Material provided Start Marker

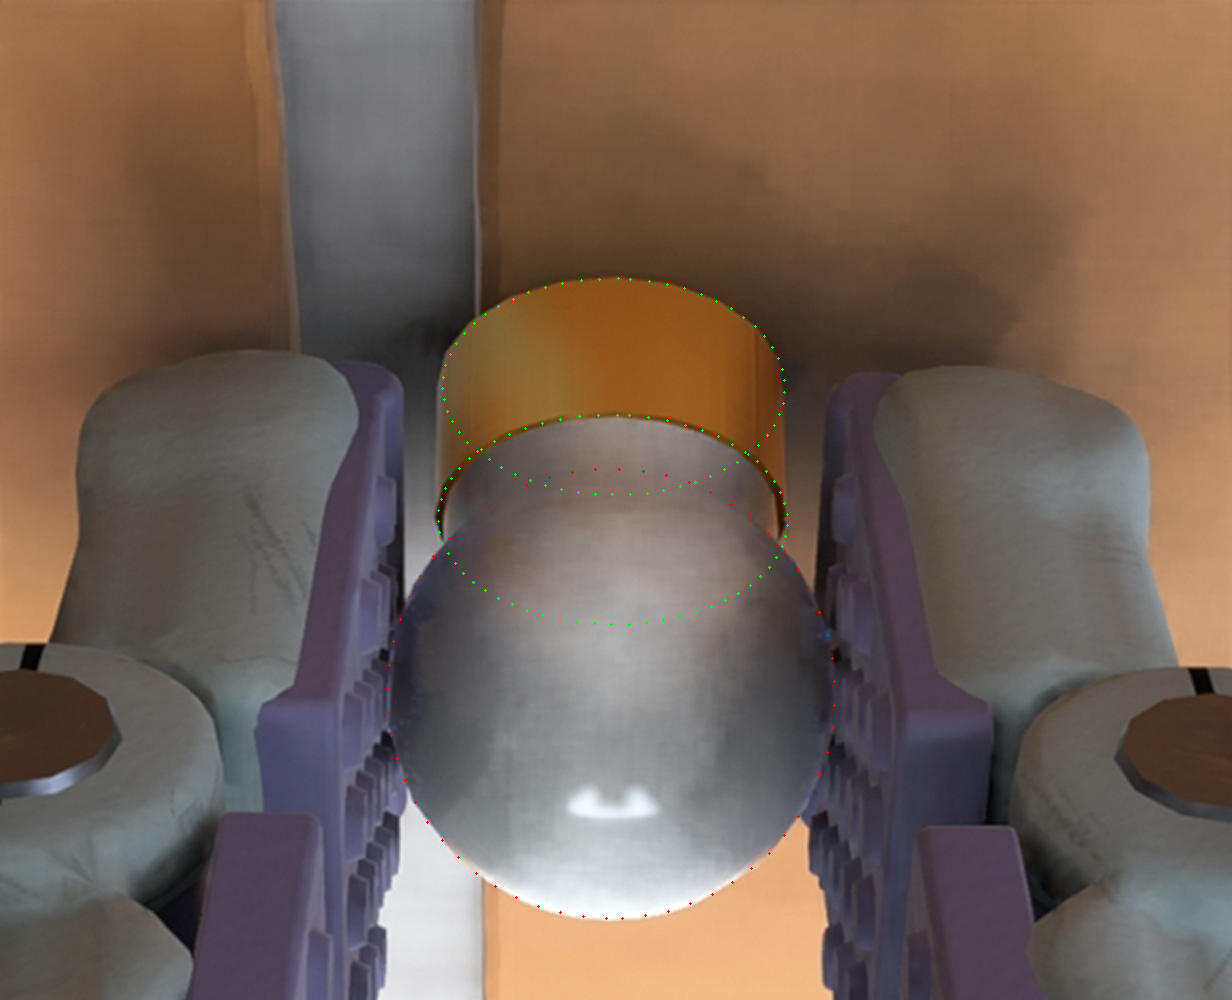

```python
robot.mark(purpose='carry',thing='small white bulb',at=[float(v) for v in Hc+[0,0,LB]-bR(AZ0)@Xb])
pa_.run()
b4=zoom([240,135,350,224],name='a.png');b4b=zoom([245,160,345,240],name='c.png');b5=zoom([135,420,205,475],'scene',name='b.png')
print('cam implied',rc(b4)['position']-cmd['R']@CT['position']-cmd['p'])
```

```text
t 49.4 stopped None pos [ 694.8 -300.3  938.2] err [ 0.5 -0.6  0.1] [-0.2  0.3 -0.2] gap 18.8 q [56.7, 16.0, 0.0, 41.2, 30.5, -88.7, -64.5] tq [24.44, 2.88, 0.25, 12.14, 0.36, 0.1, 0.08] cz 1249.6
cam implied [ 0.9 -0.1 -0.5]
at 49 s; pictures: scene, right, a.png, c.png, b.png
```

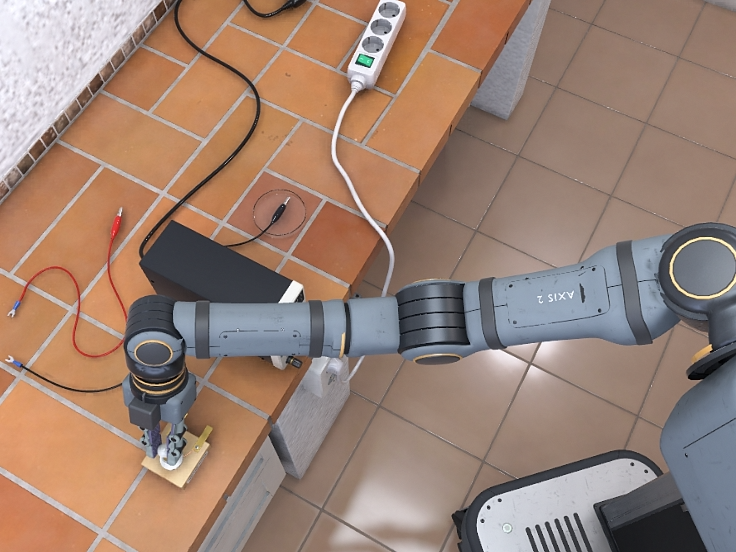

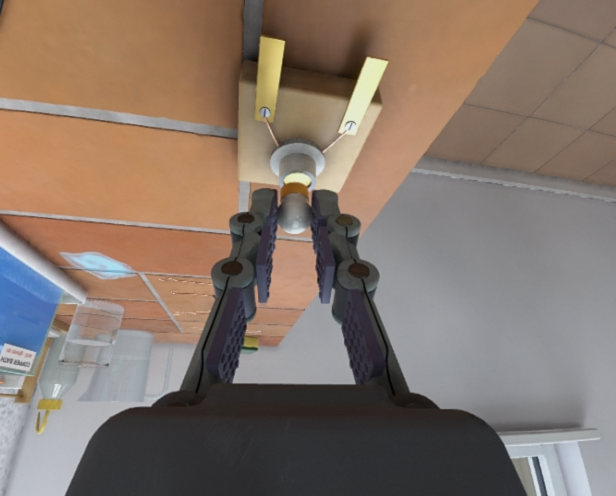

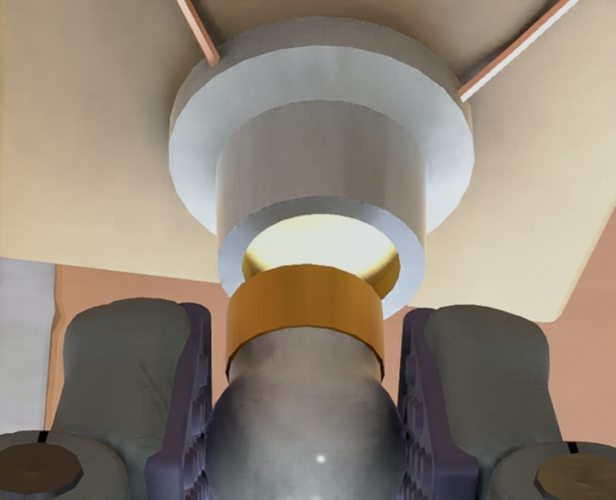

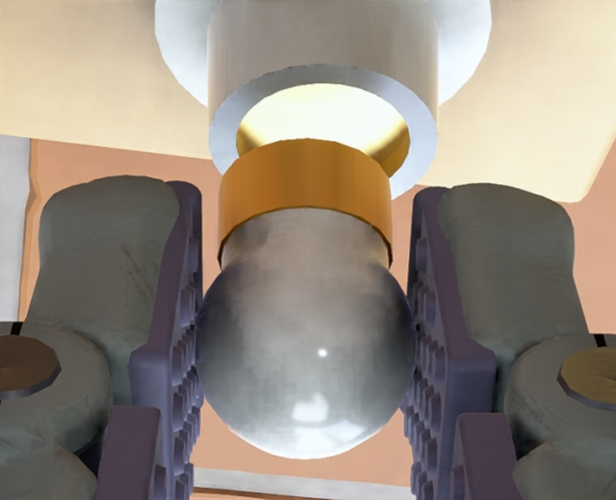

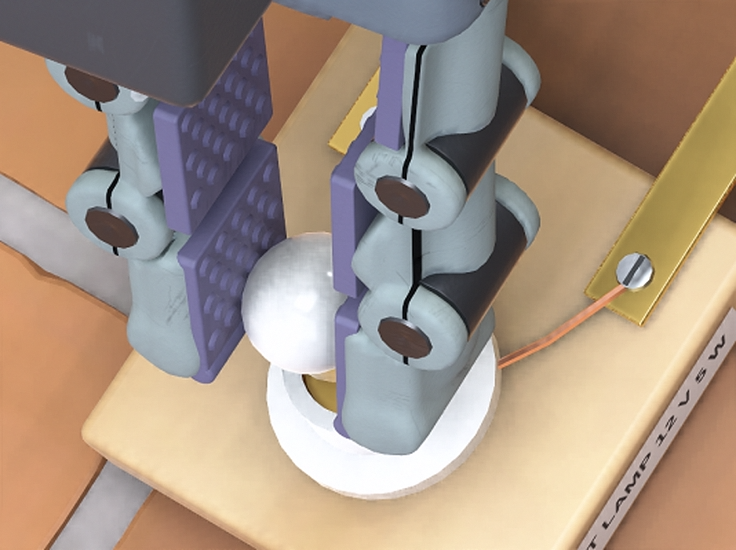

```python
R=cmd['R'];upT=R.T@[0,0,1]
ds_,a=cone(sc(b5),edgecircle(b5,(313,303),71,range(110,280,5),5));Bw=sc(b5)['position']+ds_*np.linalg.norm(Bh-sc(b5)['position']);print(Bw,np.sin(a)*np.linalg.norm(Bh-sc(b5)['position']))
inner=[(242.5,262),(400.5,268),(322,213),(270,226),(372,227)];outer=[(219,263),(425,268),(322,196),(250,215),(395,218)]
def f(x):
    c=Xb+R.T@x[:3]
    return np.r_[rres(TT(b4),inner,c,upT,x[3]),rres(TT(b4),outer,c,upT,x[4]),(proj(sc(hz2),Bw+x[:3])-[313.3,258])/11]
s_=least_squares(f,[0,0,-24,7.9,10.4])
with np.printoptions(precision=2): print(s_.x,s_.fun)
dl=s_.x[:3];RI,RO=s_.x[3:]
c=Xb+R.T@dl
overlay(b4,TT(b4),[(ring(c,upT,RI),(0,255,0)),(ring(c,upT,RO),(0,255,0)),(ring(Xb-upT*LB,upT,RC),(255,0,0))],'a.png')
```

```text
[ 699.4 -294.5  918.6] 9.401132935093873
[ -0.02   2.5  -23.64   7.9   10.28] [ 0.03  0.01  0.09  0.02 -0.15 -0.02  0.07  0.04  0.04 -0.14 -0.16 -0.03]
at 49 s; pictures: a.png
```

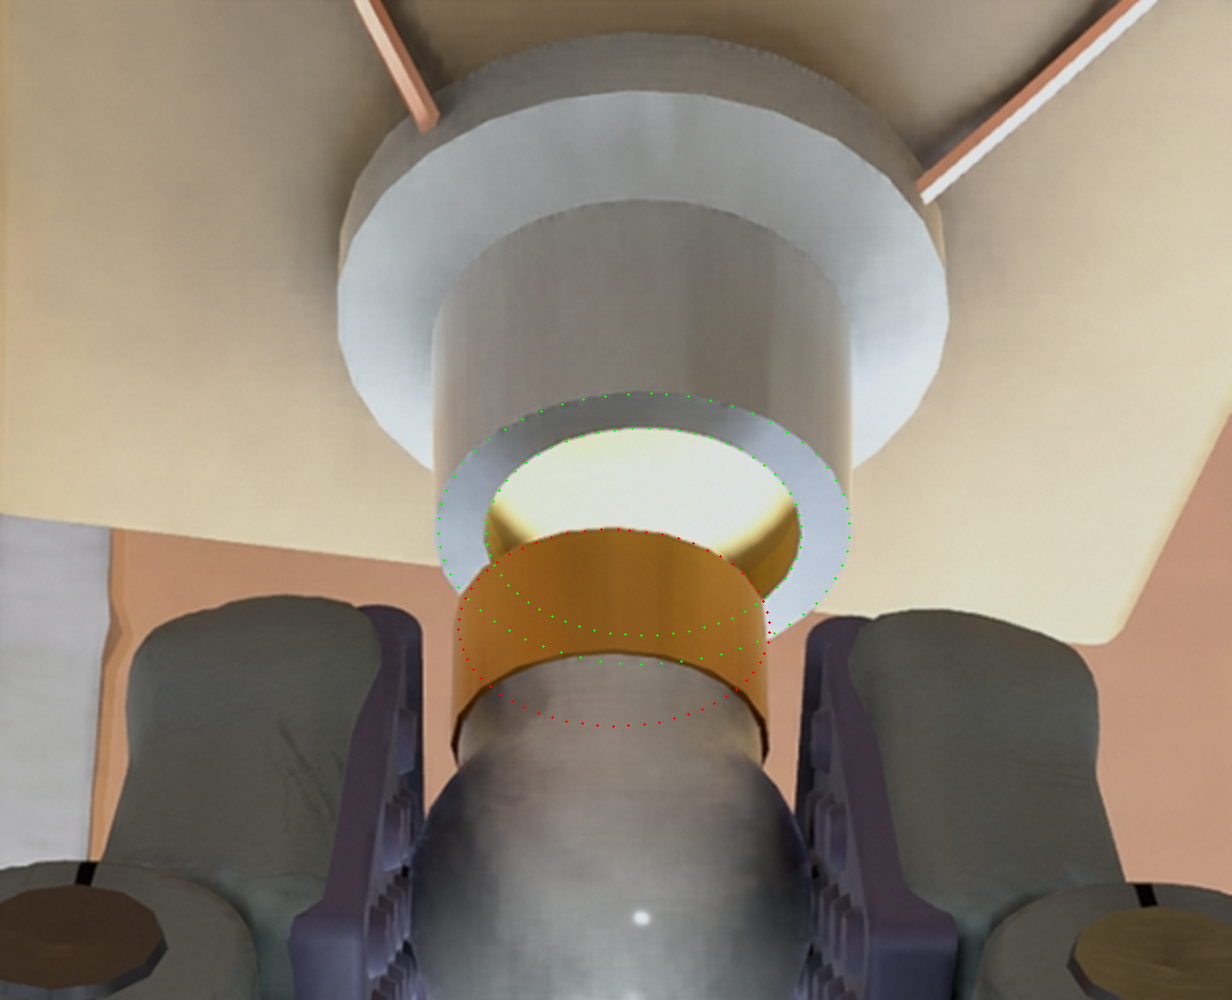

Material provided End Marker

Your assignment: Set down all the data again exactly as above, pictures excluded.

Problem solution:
```python
robot.mark(purpose='carry',thing='small white bulb',at=[float(v) for v in Hc+[0,0,LB]-bR(AZ0)@Xb])
pa_.run()
b4=zoom([240,135,350,224],name='a.png');b4b=zoom([245,160,345,240],name='c.png');b5=zoom([135,420,205,475],'scene',name='b.png')
print('cam implied',rc(b4)['position']-cmd['R']@CT['position']-cmd['p'])
```

```text
t 49.4 stopped None pos [ 694.8 -300.3  938.2] err [ 0.5 -0.6  0.1] [-0.2  0.3 -0.2] gap 18.8 q [56.7, 16.0, 0.0, 41.2, 30.5, -88.7, -64.5] tq [24.44, 2.88, 0.25, 12.14, 0.36, 0.1, 0.08] cz 1249.6
cam implied [ 0.9 -0.1 -0.5]
at 49 s; pictures: scene, right, a.png, c.png, b.png
```






```python
R=cmd['R'];upT=R.T@[0,0,1]
ds_,a=cone(sc(b5),edgecircle(b5,(313,303),71,range(110,280,5),5));Bw=sc(b5)['position']+ds_*np.linalg.norm(Bh-sc(b5)['position']);print(Bw,np.sin(a)*np.linalg.norm(Bh-sc(b5)['position']))
inner=[(242.5,262),(400.5,268),(322,213),(270,226),(372,227)];outer=[(219,263),(425,268),(322,196),(250,215),(395,218)]
def f(x):
    c=Xb+R.T@x[:3]
    return np.r_[rres(TT(b4),inner,c,upT,x[3]),rres(TT(b4),outer,c,upT,x[4]),(proj(sc(hz2),Bw+x[:3])-[313.3,258])/11]
s_=least_squares(f,[0,0,-24,7.9,10.4])
with np.printoptions(precision=2): print(s_.x,s_.fun)
dl=s_.x[:3];RI,RO=s_.x[3:]
c=Xb+R.T@dl
overlay(b4,TT(b4),[(ring(c,upT,RI),(0,255,0)),(ring(c,upT,RO),(0,255,0)),(ring(Xb-upT*LB,upT,RC),(255,0,0))],'a.png')
```

```text
[ 699.4 -294.5  918.6] 9.401132935093873
[ -0.02   2.5  -23.64   7.9   10.28] [ 0.03  0.01  0.09  0.02 -0.15 -0.02  0.07  0.04  0.04 -0.14 -0.16 -0.03]
at 49 s; pictures: a.png
```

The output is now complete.